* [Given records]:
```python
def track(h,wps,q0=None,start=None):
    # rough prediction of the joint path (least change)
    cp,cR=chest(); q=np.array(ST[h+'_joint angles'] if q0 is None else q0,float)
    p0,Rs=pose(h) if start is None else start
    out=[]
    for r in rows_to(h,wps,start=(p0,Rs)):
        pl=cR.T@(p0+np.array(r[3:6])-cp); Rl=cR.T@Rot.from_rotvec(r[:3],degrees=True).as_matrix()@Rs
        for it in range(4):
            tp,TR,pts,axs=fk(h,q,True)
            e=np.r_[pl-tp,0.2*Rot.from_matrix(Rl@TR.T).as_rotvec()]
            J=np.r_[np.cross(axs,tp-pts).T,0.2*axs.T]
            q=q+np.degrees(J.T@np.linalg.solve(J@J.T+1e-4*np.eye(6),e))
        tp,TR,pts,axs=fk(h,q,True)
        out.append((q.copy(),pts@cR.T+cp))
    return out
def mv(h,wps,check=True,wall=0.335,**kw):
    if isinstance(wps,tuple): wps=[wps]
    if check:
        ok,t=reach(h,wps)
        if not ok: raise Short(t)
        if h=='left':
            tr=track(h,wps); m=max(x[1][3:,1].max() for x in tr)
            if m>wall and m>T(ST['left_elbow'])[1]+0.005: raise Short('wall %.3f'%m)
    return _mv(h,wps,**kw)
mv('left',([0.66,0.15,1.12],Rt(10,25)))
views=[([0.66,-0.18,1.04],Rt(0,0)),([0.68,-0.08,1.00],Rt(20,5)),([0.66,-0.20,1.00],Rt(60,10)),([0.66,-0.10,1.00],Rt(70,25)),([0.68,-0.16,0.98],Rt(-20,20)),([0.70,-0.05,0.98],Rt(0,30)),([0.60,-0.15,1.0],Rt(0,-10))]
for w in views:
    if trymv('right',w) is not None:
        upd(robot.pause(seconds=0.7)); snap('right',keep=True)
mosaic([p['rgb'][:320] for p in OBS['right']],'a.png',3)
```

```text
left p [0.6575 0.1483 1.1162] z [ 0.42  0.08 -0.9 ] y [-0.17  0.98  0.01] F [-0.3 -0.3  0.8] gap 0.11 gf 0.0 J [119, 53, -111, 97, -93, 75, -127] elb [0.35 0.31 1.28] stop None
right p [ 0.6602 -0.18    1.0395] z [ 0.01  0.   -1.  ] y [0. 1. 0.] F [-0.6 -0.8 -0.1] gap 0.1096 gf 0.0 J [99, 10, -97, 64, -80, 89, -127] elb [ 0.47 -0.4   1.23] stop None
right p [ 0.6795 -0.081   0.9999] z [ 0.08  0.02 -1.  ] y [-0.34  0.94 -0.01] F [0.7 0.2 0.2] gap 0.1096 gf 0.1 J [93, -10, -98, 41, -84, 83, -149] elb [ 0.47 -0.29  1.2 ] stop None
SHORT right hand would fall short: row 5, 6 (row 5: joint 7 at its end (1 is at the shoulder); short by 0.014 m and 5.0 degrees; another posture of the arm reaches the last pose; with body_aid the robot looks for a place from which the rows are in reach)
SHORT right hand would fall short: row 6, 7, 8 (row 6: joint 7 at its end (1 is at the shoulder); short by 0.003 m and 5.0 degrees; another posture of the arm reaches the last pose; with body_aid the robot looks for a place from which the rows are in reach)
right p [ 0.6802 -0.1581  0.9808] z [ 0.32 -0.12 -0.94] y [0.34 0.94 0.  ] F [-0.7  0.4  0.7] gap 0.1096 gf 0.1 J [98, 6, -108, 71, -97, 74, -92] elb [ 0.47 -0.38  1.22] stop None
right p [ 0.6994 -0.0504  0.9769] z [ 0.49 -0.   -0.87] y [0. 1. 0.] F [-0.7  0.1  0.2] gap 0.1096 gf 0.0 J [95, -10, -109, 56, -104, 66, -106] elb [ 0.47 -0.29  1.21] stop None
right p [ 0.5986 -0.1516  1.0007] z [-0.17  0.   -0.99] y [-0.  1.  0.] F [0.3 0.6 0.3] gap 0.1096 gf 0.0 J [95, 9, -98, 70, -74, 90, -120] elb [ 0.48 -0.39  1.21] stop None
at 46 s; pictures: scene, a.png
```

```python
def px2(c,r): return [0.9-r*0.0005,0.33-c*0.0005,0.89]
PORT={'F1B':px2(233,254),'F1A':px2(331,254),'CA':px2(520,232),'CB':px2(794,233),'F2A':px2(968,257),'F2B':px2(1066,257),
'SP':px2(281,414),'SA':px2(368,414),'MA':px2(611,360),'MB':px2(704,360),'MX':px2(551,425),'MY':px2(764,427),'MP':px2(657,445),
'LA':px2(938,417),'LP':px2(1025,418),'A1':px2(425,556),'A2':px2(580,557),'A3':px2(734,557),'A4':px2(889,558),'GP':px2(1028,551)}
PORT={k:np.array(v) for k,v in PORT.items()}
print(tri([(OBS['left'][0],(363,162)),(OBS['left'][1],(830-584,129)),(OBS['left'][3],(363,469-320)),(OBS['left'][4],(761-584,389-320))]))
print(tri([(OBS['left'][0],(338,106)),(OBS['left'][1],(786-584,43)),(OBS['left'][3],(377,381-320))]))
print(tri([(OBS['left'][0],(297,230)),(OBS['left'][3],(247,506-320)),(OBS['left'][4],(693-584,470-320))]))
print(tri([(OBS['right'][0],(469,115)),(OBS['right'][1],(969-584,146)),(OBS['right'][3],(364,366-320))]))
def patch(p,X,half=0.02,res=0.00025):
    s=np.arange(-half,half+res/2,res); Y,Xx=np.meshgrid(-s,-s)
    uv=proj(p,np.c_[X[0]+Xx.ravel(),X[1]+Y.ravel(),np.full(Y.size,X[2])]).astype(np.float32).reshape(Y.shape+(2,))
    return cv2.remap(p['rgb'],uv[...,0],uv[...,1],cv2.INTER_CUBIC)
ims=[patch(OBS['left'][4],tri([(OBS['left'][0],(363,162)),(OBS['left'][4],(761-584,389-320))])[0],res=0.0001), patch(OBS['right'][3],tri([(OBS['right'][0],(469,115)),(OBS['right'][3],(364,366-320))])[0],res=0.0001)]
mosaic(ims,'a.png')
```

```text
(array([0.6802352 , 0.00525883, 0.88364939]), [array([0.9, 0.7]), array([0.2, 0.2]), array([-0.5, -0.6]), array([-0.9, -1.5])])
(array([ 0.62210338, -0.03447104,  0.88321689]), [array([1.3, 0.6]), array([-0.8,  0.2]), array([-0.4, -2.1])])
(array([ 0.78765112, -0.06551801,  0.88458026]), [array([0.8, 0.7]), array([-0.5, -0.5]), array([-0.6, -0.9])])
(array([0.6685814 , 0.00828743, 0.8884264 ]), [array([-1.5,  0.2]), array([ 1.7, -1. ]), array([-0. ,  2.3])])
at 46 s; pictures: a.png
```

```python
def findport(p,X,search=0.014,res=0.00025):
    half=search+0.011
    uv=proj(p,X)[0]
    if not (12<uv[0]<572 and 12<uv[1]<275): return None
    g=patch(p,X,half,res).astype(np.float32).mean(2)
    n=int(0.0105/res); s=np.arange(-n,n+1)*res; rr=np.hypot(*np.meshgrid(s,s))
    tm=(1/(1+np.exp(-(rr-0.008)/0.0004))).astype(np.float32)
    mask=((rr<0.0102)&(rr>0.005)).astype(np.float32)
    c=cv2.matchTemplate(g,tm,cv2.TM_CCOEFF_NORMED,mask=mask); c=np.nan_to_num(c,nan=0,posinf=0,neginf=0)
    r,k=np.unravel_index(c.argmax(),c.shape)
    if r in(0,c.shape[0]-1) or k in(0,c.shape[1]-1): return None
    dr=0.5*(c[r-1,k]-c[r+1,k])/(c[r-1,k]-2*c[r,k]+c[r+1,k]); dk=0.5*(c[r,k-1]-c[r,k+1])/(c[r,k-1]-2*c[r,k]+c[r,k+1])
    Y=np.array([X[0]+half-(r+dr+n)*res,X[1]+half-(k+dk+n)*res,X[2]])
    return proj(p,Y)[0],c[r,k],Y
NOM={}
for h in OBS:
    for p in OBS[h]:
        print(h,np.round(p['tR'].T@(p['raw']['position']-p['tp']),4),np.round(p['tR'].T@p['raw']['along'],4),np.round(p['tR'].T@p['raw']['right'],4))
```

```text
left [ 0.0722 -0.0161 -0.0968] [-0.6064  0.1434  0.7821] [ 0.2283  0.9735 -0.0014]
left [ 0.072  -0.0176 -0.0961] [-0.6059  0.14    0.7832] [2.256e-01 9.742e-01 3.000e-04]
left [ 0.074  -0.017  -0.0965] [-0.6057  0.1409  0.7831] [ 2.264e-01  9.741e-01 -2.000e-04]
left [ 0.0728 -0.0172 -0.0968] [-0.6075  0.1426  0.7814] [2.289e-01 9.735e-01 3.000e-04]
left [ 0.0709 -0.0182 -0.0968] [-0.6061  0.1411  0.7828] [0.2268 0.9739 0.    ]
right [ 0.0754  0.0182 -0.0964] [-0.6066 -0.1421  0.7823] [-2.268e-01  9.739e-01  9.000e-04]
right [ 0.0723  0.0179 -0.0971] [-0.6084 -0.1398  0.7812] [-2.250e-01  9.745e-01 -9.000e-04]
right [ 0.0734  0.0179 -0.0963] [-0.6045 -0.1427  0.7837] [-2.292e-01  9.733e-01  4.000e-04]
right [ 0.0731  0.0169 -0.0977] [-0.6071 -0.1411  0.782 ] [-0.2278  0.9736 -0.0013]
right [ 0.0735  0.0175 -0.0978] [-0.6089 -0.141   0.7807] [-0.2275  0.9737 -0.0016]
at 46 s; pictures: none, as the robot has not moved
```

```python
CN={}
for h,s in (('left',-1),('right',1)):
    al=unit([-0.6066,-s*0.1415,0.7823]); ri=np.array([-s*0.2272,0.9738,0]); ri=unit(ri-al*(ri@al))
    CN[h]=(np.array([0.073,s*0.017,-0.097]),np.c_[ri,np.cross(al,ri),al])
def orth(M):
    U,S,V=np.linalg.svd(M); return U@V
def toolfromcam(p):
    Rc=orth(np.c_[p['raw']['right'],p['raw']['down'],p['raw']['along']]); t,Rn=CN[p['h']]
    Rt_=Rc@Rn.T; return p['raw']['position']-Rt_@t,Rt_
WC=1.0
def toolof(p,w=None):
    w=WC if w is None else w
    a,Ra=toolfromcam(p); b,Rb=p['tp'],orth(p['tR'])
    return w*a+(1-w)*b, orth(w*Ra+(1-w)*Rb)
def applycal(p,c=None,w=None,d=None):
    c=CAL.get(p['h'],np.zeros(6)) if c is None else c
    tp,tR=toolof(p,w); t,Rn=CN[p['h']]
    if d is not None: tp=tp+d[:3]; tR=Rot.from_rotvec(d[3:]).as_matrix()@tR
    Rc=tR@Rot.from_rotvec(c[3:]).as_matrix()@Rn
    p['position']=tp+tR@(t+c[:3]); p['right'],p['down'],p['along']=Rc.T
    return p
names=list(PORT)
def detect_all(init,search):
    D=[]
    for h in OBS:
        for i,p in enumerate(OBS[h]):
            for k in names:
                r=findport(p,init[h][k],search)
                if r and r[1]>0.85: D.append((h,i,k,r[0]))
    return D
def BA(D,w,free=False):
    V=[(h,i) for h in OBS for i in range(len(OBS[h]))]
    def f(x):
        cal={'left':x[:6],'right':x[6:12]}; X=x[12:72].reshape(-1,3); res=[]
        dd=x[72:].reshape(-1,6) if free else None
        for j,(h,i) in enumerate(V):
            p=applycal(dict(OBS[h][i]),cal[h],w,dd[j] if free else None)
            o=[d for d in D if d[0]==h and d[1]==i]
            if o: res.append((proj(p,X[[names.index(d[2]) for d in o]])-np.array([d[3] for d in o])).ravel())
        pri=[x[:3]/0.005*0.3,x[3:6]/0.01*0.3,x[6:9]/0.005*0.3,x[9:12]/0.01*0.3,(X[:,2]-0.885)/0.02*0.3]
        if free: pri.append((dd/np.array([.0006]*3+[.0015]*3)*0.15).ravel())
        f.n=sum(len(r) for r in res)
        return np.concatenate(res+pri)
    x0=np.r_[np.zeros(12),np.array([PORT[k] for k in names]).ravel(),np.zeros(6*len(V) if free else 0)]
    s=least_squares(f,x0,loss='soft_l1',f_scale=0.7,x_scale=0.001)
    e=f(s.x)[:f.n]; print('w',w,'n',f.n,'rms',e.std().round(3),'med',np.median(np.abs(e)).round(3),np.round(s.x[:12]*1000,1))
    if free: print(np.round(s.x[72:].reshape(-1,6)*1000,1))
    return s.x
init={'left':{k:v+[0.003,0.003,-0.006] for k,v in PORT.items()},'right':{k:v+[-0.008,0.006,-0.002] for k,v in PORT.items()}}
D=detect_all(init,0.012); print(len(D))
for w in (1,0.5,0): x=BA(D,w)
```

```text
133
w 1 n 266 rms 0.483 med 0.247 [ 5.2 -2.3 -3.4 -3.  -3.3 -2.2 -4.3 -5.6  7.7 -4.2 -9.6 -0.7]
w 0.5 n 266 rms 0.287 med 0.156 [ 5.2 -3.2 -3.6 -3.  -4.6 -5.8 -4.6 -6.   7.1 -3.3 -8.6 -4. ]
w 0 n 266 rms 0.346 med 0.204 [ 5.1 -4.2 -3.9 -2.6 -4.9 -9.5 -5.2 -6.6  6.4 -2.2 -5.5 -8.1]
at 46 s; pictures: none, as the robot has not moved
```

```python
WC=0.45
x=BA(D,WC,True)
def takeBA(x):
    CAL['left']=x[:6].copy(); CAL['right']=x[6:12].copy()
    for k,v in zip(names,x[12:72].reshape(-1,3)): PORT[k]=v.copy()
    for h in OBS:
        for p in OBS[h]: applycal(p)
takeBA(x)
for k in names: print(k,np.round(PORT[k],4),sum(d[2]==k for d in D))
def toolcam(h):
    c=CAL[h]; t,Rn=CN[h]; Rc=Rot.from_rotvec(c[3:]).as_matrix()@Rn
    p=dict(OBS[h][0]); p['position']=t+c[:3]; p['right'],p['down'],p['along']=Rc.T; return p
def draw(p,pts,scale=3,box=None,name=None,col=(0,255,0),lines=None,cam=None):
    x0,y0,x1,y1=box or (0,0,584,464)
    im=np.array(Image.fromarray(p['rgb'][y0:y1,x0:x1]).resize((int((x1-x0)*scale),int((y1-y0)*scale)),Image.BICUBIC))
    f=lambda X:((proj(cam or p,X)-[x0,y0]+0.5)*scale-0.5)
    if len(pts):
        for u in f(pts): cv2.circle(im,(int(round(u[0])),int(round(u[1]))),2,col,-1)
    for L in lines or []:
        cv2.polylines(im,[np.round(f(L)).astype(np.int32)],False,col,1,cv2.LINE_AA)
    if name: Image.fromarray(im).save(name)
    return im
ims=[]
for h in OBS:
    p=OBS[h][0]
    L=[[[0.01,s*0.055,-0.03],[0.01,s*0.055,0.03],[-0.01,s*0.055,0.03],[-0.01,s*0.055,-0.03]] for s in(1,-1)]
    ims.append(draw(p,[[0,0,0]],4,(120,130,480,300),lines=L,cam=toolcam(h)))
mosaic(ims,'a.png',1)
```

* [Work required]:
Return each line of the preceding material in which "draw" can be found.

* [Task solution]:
def draw(p,pts,scale=3,box=None,name=None,col=(0,255,0),lines=None,cam=None):
    ims.append(draw(p,[[0,0,0]],4,(120,130,480,300),lines=L,cam=toolcam(h)))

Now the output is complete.